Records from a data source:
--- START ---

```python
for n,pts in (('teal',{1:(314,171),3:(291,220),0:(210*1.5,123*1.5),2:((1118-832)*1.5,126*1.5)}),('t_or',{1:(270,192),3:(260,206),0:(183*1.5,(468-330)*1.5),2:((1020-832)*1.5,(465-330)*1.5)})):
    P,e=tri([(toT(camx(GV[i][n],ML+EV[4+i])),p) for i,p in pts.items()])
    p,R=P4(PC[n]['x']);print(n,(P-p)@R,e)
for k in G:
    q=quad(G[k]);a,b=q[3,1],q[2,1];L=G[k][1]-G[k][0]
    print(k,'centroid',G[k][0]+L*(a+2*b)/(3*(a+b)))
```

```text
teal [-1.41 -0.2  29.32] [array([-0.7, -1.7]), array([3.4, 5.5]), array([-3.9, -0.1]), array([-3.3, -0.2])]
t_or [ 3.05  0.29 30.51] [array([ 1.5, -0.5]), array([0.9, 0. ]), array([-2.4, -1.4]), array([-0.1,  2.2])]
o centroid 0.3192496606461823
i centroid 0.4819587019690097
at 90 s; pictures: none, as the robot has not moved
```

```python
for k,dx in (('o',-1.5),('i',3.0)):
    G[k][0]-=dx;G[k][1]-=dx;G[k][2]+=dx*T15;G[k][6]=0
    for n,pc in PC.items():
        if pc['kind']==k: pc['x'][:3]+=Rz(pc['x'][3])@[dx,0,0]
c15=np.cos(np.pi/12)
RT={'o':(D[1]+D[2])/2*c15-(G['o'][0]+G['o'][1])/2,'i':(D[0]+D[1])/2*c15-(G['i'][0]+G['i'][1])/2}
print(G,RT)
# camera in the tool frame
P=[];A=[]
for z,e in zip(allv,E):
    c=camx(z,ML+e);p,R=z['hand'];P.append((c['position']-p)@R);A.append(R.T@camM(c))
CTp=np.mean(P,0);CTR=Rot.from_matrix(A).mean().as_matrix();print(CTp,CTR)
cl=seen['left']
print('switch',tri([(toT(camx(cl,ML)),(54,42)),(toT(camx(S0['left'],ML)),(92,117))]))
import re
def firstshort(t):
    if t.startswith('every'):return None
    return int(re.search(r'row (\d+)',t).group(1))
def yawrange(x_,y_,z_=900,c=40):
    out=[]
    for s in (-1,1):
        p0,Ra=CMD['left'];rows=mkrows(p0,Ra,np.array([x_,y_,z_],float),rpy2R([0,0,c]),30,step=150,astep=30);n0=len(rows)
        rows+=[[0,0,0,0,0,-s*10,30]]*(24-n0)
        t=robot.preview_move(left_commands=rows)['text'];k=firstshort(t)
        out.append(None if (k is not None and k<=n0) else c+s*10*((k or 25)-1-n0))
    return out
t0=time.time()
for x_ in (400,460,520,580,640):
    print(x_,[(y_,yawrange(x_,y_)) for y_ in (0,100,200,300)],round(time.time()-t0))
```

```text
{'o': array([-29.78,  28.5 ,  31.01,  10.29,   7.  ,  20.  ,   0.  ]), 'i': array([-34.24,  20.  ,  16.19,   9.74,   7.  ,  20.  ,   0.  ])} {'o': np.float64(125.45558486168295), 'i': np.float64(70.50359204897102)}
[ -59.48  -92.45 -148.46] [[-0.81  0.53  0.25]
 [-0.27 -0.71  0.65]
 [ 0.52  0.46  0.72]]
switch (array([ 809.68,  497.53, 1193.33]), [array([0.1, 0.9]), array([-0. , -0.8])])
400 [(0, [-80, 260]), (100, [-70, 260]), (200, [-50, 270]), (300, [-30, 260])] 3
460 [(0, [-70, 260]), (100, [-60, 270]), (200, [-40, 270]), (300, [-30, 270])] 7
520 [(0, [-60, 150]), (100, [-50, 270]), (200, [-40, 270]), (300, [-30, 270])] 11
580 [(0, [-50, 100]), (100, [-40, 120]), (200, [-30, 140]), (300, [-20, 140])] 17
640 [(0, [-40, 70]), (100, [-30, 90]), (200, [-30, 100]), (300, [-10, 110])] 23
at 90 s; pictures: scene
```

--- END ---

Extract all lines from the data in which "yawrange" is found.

def yawrange(x_,y_,z_=900,c=40):
    print(x_,[(y_,yawrange(x_,y_)) for y_ in (0,100,200,300)],round(time.time()-t0))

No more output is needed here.